Produced by Katrina Eastwood
BA (Hons) Economics
The weird part was, just after finding out that I have Dyslexia, I thought of the primary school rumour ‘if you can’t spell Dyslexia then you have it’. In that moment, I couldn’t. PANIC.
I never seriously considered if I could have a ‘Specific Learning Difficulty’, which is why it all came as a massive shock. I simply knew that something was not right. I submitted myself to be assessed based on my A Level results. I studied for my exams all day every day and thought I was more than prepared for them but, when results day came from both AS and A2 I was shocked with the results. I got a D in the subject that I originally chose to study at university. Because, at this time I was unaware that I was actually suffering from Dyslexia I was extremely angry at myself, confused with the system and deeply disheartened because I was rejected from all five of my UCAS choices.

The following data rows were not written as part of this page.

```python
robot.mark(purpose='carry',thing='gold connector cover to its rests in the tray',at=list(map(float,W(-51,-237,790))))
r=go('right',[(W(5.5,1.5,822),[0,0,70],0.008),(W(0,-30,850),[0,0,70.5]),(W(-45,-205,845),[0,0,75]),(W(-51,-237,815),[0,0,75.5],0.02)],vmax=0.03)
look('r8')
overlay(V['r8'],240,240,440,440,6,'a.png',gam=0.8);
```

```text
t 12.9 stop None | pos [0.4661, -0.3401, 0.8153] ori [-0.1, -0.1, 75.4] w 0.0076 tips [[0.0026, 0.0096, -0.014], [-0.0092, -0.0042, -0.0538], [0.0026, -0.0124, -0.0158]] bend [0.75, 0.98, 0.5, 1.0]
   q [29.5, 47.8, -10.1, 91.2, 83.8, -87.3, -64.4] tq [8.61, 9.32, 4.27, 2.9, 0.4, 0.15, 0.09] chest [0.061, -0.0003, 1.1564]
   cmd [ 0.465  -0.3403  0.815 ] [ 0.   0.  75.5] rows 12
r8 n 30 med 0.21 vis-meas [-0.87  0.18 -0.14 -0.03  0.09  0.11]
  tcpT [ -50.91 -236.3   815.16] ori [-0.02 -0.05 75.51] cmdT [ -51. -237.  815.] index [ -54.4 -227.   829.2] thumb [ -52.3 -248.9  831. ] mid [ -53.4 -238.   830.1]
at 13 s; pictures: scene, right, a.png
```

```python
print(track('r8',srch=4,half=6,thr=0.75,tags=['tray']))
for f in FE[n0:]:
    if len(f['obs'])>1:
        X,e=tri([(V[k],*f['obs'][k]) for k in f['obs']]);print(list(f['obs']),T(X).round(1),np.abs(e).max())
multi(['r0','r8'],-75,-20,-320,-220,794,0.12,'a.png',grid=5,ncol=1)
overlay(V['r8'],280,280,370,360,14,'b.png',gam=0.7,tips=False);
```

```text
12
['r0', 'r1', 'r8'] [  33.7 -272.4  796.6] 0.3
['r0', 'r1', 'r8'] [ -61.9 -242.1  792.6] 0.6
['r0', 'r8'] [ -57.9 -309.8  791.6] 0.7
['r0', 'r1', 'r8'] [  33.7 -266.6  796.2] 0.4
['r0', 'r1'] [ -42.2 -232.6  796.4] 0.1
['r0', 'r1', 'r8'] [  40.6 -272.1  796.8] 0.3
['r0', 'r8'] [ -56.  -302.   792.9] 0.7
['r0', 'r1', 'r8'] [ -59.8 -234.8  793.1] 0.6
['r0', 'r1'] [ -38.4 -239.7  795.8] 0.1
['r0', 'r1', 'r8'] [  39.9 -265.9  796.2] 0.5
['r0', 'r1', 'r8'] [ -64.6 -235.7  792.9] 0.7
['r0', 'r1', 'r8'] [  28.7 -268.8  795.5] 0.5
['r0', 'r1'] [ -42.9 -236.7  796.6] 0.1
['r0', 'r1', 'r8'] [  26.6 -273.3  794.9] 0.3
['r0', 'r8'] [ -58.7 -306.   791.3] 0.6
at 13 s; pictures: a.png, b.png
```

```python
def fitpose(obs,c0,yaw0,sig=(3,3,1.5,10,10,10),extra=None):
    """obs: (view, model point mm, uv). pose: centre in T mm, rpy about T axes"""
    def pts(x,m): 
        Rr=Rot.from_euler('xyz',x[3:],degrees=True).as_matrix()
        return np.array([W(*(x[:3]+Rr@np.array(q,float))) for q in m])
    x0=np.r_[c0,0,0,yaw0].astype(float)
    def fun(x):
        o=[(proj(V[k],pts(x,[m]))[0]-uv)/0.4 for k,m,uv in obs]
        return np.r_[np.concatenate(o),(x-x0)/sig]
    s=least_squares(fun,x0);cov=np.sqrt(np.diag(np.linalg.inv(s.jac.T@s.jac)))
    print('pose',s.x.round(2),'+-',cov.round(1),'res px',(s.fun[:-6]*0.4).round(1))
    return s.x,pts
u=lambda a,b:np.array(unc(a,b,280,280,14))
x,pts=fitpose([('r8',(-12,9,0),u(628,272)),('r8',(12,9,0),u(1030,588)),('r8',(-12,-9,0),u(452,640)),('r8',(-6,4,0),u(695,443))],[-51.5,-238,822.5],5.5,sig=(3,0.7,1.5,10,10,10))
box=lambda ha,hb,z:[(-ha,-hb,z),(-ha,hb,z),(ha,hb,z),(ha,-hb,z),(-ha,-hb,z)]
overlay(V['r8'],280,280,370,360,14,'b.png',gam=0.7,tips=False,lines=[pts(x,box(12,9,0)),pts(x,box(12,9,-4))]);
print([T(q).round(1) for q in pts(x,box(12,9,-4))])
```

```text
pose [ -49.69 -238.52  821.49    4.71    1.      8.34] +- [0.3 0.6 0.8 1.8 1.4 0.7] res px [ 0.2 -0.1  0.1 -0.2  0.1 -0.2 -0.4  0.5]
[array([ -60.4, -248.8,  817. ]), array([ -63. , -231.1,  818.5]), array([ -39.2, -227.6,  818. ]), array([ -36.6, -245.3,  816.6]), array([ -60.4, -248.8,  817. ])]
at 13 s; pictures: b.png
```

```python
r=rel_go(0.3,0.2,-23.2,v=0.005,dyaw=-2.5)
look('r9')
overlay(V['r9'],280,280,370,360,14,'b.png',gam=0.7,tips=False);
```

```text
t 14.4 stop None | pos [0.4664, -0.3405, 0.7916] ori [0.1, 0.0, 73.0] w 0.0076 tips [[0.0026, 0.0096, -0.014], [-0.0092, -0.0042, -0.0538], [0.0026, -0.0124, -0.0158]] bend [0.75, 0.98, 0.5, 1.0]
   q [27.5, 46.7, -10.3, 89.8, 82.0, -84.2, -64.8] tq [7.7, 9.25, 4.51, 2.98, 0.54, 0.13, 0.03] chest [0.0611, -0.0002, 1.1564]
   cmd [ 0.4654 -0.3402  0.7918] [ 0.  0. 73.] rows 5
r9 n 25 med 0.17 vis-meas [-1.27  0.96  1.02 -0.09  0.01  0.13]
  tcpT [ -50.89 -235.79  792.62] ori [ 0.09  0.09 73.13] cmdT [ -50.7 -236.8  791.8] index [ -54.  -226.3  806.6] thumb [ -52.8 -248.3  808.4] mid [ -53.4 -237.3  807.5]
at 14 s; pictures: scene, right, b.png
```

Luckily, for me, Bournemouth University took into account my UCAS score not my individual grades and therefore accepted me through clearing.
I went to the physiological assessment, what an emotional rollercoaster that was! I was happy to finally find out why I had been getting such poor results. I have always had to put in twice the amount of effort that other students do which I found very frustrating. I can’t help the way I am, I just learn differently, however I have always just thought it was a personal trait. But no, I have Dyslexia. Saying that make me feel empowered.
However, in reality, it doesn’t because of the societal name surrounding Dyslexia. Most people believe it is people that are stupid. A more accurate description would be someone who has difficulties with reading, writing and spelling but whose intelligence has nothing to do with the specific learning difficulty in which they have.
Of course I was upset, confused and frustrated with the fact that I have Dyslexia, who wouldn’t be at first. However, with the support of my family I have come to realise that actually it doesn’t define your success. There is tonnes of support for people like me, especially at Bournemouth University. I have been reassured that I will find the correct way of learning so that I can fulfil my potential. I am now relieved to know that I will receive help and advice to deal with my difference whilst studying and in exams.
After all, there are plenty of famous Dyslexic people that are successful. For example, Albert Einstein was Dyslexic. I would like to think that our different way of thinking is what makes us stand out from the crowd. I have recently learnt that most people with Dyslexia are often the best people at problem solving and verbal communications.
It will take me some getting used to being treated differently to the rest of my class mates during exams but, I will soon be credited for my hard work and determination. After all, I made it to University without receiving support with my difference. Who knows what I can achieve with the correct support.
I am so proud of myself for having the courage to stand up and ask for help.